Revista Cultura y Ocio

Los hijos

Por Calvodemora

A menudo los hijos se nos parecen y así nos dan la primera satisfacción. Serrat compuso una emocionada contribución a la teoría de que hemos venido a la tierra a perdurar en ella, aunque sea por delegación cromosómica. Hay hijos de una lealtad que apenas flojea, a pesar de la dificultad de ejercer de padre a tiempo completo y los hay desagradecidos, escasamente motivados a modelar su oficio o a registrar en la inventada acta de la vida su complacencia por haber sido tutelados (amados en los casos más nobles) o por no desfallecer en el trajín de educarlos allá como cada uno pueda o sepa. También hay padres alojados en ese binomio fidedigno, constatable, alojado en la epidermis misma de nuestra condición más humana. Es trabajoso ser hijo o ser padre. Una de las convicciones más sólidas es la de consolidarse en ambas disciplinas. No se deja nunca de ser una cosa o la otra. La mayor parte del tiempo las dos obstinadamente a la vez. Cuadra que esa empresa flaquee, no siempre se ajuste a lo previsto.
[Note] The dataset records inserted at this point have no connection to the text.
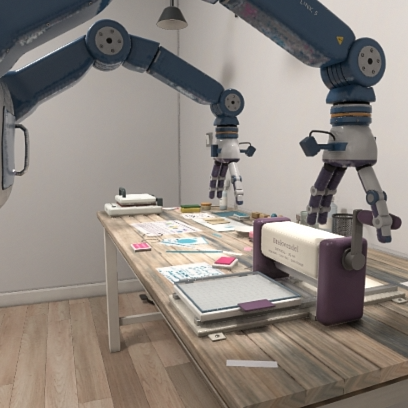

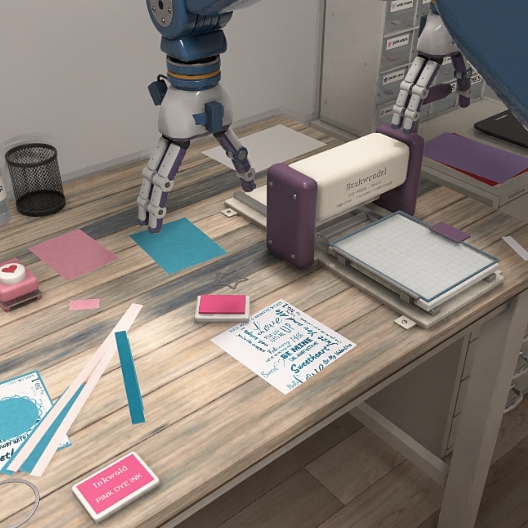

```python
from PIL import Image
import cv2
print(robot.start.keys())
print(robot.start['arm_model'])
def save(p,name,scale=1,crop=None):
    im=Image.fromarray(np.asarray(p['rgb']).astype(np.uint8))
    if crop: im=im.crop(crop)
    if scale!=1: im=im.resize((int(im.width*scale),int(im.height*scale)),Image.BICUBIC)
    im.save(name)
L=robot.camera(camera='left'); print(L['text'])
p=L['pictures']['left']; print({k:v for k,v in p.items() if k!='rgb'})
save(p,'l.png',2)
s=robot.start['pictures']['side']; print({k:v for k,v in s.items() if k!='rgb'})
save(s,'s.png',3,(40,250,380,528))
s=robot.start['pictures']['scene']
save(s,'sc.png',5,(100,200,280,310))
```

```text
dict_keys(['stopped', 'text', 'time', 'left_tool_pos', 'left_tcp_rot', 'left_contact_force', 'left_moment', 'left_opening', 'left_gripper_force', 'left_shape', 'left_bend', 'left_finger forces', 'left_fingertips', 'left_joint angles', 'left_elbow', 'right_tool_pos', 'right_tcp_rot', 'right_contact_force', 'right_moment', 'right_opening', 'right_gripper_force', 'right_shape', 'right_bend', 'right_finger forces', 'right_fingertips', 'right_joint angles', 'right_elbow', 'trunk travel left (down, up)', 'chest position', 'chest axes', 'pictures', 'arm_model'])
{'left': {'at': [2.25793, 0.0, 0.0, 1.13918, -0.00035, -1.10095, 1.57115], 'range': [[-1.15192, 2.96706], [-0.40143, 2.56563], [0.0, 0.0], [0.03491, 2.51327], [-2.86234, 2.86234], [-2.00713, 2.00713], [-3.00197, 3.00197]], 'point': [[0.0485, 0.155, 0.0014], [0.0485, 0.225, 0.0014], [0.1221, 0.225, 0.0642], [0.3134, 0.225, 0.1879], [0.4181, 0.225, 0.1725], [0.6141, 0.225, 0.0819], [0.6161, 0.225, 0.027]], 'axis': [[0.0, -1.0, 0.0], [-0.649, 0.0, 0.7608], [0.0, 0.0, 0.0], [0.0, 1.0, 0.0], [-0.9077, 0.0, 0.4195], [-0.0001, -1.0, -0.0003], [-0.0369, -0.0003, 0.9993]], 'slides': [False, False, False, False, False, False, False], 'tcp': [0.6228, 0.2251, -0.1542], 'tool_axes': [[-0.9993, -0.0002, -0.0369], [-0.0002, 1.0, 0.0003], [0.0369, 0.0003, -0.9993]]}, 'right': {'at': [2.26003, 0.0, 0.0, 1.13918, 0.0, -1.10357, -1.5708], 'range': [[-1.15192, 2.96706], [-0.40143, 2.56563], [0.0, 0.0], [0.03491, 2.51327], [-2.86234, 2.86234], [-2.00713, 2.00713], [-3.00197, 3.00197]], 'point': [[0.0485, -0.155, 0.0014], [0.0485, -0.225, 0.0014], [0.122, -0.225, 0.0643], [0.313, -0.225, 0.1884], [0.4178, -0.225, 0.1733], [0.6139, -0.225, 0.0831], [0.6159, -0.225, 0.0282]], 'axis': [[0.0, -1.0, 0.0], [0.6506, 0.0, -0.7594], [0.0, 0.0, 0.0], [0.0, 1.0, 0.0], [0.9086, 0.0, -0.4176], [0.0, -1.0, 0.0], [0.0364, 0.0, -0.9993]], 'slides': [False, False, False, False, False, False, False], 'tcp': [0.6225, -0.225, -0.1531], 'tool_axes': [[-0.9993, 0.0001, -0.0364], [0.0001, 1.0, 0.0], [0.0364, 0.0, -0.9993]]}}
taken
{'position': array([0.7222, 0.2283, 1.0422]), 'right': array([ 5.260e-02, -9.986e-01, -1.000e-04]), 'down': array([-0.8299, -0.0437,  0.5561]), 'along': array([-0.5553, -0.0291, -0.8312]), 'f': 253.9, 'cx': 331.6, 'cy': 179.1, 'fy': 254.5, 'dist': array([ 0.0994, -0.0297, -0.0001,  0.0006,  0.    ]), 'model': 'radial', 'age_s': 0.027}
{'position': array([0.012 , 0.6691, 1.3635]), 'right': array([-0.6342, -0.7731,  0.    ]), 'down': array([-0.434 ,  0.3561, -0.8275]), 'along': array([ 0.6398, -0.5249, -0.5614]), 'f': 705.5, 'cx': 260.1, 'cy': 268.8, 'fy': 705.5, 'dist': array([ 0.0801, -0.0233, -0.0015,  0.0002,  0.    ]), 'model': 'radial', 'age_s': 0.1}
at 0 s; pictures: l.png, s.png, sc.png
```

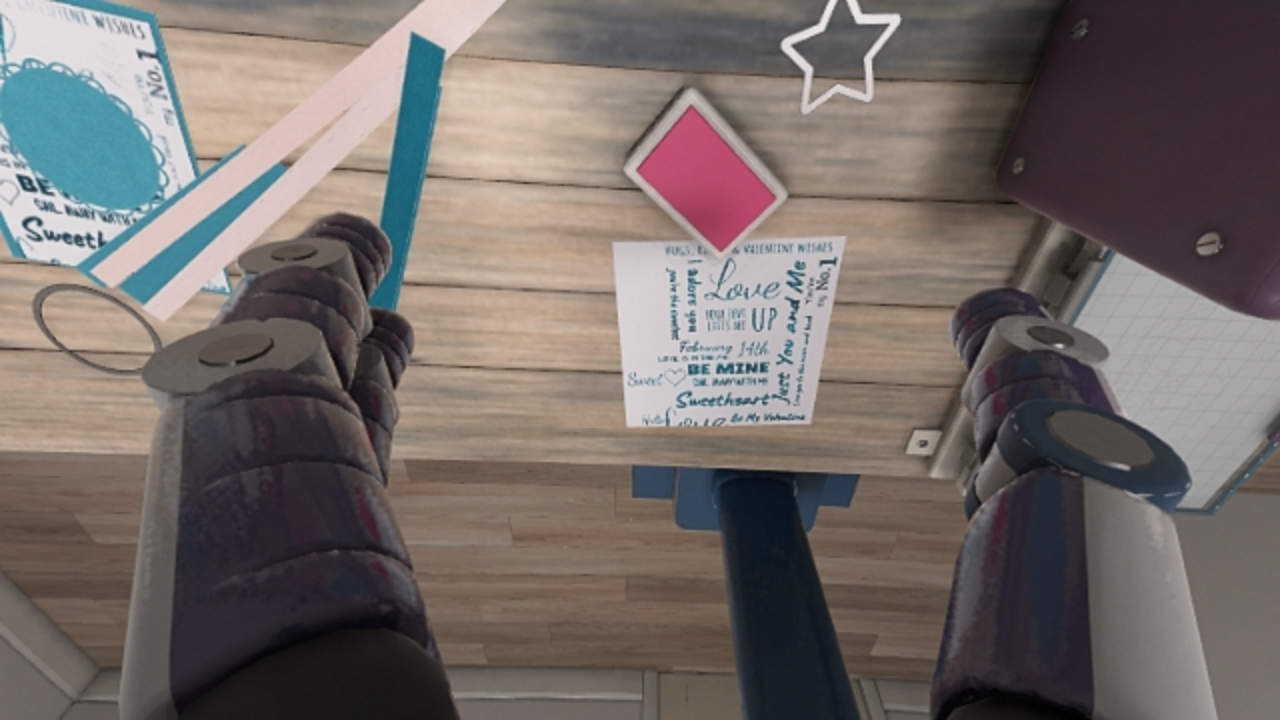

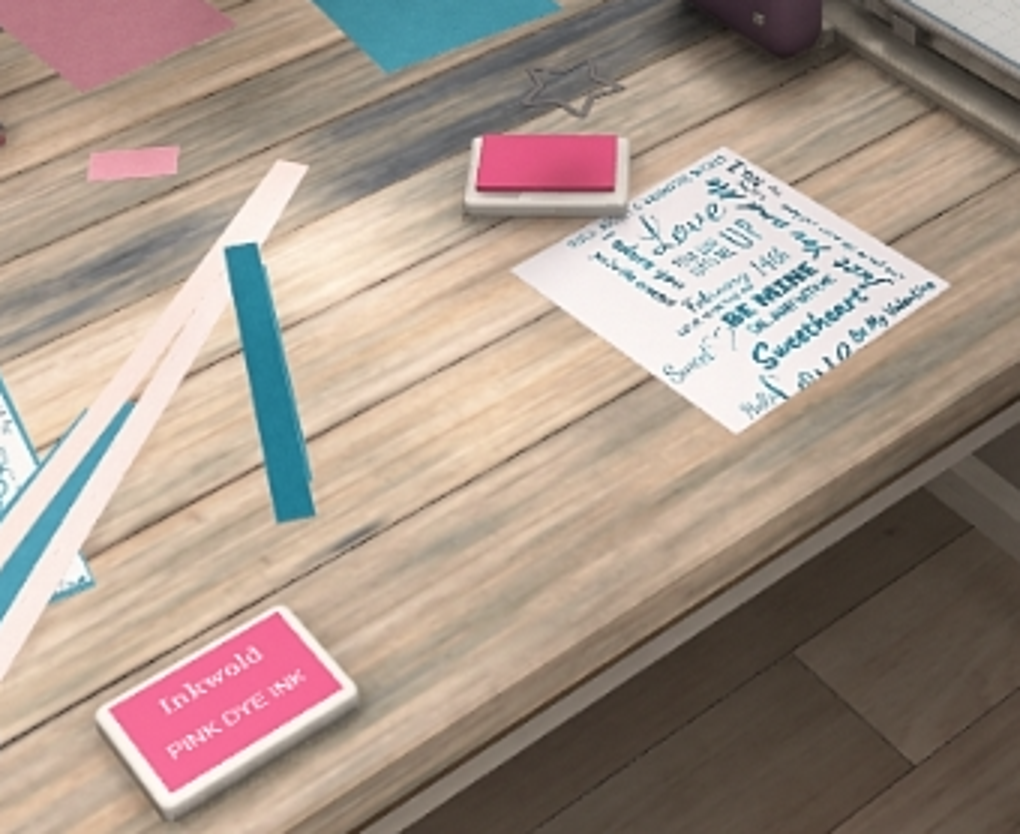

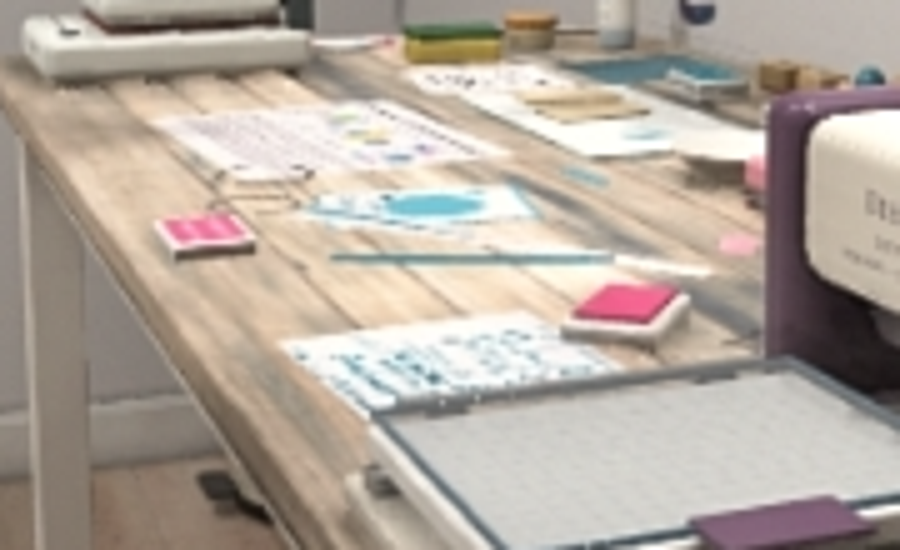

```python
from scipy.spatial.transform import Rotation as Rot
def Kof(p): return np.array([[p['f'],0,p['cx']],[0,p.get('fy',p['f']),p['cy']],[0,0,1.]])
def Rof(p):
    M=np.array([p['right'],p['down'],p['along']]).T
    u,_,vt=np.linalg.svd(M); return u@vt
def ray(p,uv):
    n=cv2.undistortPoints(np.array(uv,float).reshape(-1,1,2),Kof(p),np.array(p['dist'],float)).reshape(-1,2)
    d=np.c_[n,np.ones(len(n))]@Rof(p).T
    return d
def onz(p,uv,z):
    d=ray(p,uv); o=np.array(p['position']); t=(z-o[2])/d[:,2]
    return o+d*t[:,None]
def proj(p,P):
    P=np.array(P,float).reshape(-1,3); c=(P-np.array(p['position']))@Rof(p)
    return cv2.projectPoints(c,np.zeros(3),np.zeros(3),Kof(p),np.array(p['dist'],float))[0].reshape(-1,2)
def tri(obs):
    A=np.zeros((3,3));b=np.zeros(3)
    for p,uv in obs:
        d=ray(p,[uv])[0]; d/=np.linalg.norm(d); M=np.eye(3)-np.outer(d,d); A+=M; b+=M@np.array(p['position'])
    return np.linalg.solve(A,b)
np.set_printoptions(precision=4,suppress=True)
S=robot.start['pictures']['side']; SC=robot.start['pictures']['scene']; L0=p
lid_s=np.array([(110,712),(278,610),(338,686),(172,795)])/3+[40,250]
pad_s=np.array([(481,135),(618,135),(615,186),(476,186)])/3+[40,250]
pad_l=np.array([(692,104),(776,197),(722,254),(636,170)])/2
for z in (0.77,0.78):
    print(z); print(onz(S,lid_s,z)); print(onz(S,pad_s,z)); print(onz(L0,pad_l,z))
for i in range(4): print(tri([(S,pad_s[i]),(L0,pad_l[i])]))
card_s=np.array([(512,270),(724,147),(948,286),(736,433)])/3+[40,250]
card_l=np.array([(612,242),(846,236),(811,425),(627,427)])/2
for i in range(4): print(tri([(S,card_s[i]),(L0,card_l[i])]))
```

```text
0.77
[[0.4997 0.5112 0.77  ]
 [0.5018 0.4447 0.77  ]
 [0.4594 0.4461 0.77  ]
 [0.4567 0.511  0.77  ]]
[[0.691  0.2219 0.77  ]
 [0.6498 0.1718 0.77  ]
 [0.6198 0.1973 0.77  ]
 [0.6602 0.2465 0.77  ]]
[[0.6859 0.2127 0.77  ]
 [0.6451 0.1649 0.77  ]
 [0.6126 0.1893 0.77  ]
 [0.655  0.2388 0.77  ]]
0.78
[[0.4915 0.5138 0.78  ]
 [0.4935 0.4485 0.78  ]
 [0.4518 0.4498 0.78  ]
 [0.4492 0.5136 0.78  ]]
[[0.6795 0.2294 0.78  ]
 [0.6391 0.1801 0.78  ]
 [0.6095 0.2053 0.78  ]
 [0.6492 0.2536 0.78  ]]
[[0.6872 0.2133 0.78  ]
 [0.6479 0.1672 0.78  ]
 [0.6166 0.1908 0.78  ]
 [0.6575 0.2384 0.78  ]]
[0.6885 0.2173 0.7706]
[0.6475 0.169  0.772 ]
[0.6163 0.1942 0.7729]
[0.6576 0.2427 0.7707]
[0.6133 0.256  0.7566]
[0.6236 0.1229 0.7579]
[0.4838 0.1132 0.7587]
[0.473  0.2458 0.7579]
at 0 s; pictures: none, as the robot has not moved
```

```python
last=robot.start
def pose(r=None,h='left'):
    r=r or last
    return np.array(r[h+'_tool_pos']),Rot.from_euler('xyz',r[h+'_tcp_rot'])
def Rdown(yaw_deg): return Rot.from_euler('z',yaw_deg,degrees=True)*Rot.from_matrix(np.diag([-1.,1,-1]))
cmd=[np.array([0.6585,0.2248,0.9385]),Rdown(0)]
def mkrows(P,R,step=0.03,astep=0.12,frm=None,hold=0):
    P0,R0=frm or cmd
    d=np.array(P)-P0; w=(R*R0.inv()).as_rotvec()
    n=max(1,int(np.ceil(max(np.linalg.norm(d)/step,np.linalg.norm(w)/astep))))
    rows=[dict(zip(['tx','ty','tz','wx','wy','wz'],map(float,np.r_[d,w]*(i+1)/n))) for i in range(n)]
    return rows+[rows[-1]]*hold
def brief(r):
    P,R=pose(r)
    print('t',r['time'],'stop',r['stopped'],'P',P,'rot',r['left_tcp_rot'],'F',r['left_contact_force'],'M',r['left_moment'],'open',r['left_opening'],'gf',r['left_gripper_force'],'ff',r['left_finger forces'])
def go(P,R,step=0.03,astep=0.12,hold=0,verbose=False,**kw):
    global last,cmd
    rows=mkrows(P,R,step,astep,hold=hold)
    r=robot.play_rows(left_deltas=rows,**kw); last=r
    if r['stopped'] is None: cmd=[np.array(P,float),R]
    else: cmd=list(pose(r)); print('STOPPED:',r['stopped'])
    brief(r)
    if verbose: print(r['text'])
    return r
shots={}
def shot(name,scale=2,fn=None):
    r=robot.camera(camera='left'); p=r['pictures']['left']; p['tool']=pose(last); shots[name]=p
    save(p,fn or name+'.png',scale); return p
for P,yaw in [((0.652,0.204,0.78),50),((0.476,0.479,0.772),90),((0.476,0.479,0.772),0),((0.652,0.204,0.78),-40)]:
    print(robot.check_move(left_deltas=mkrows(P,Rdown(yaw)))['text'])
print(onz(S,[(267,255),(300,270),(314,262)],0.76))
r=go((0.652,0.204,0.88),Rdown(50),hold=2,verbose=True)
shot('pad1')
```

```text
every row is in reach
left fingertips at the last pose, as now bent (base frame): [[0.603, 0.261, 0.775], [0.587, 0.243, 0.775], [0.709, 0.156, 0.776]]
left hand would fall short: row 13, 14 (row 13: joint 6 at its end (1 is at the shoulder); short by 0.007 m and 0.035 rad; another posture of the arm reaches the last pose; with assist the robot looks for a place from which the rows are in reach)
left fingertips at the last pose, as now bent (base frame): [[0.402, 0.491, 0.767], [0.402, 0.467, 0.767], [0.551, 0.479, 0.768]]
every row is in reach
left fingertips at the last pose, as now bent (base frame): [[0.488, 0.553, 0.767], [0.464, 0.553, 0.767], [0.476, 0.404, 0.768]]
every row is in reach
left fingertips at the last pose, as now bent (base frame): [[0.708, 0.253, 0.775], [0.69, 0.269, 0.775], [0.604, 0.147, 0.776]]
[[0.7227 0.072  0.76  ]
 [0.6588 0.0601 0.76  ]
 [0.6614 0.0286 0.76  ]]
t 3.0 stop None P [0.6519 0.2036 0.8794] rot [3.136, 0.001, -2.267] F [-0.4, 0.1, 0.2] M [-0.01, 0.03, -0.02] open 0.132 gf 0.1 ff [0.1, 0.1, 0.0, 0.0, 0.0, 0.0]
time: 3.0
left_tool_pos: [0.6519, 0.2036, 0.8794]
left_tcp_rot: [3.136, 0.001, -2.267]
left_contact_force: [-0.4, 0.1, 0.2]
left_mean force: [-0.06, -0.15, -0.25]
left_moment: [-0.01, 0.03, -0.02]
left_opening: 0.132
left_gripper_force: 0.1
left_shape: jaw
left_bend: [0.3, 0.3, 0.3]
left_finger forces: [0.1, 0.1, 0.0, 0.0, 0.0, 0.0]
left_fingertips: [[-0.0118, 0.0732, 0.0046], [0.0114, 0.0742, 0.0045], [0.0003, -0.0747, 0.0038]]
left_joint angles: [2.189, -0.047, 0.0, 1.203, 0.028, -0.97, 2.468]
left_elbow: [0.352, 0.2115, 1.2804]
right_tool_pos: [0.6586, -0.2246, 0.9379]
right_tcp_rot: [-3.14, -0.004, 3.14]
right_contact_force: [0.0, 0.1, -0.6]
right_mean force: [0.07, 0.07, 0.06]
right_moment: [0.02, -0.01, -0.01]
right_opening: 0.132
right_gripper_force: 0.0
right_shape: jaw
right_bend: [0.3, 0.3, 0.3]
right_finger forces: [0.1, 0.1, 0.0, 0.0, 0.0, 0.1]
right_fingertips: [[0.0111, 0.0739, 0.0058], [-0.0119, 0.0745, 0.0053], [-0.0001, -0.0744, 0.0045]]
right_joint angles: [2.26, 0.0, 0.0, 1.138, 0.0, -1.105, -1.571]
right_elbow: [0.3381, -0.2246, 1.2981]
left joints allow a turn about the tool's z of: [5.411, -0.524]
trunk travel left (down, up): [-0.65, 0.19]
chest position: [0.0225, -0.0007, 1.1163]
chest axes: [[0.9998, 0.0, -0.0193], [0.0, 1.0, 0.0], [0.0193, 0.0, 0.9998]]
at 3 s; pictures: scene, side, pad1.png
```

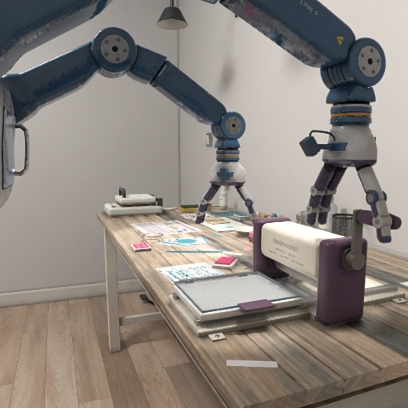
La paternidad no tiene descansos, exige continuas revisiones, te impone la favorable certeza de no estar solo y de burlar la ominosa sensación de que puedes dejarte ir, como a veces sucede. El atributo de la paternidad acarrea esa responsabilidad, ese no mirarse uno tanto, también eso sucede con harta frecuencia.
Dicho así, se antoja que no traer descendencia al mundo es una contrariedad, una falta o un roto en la armonía del espíritu: no es tal cosa. La decisión de tener hijos o de no tenerlas es soberana, insobornable, no tiene nada que hacer en esa voluntad ninguna creencia religiosa. Pero la contraria, la de traerlos, contando cuanto de ella nos postra y agota, es maravillosa. Hace que vivir merezca todavía más la pena. Quien lo probó, lo sabe, suele decirse. Willy Wonka, el personaje de Dahl en Charlie y la fábrica de chocolate, decía que la familia no es buen lugar para tener un ambiente creativo. Tiene su parte acusa la frase, guarda cierta verdad, pero es falsa: somos familiares, es la condición primaria de la existencia, la de tener raíces y vínculos. Borges repetía (en libros y en conferencias) que los espejos y la paternidad eran abominables al duplicar la realidad. Bendita repetición.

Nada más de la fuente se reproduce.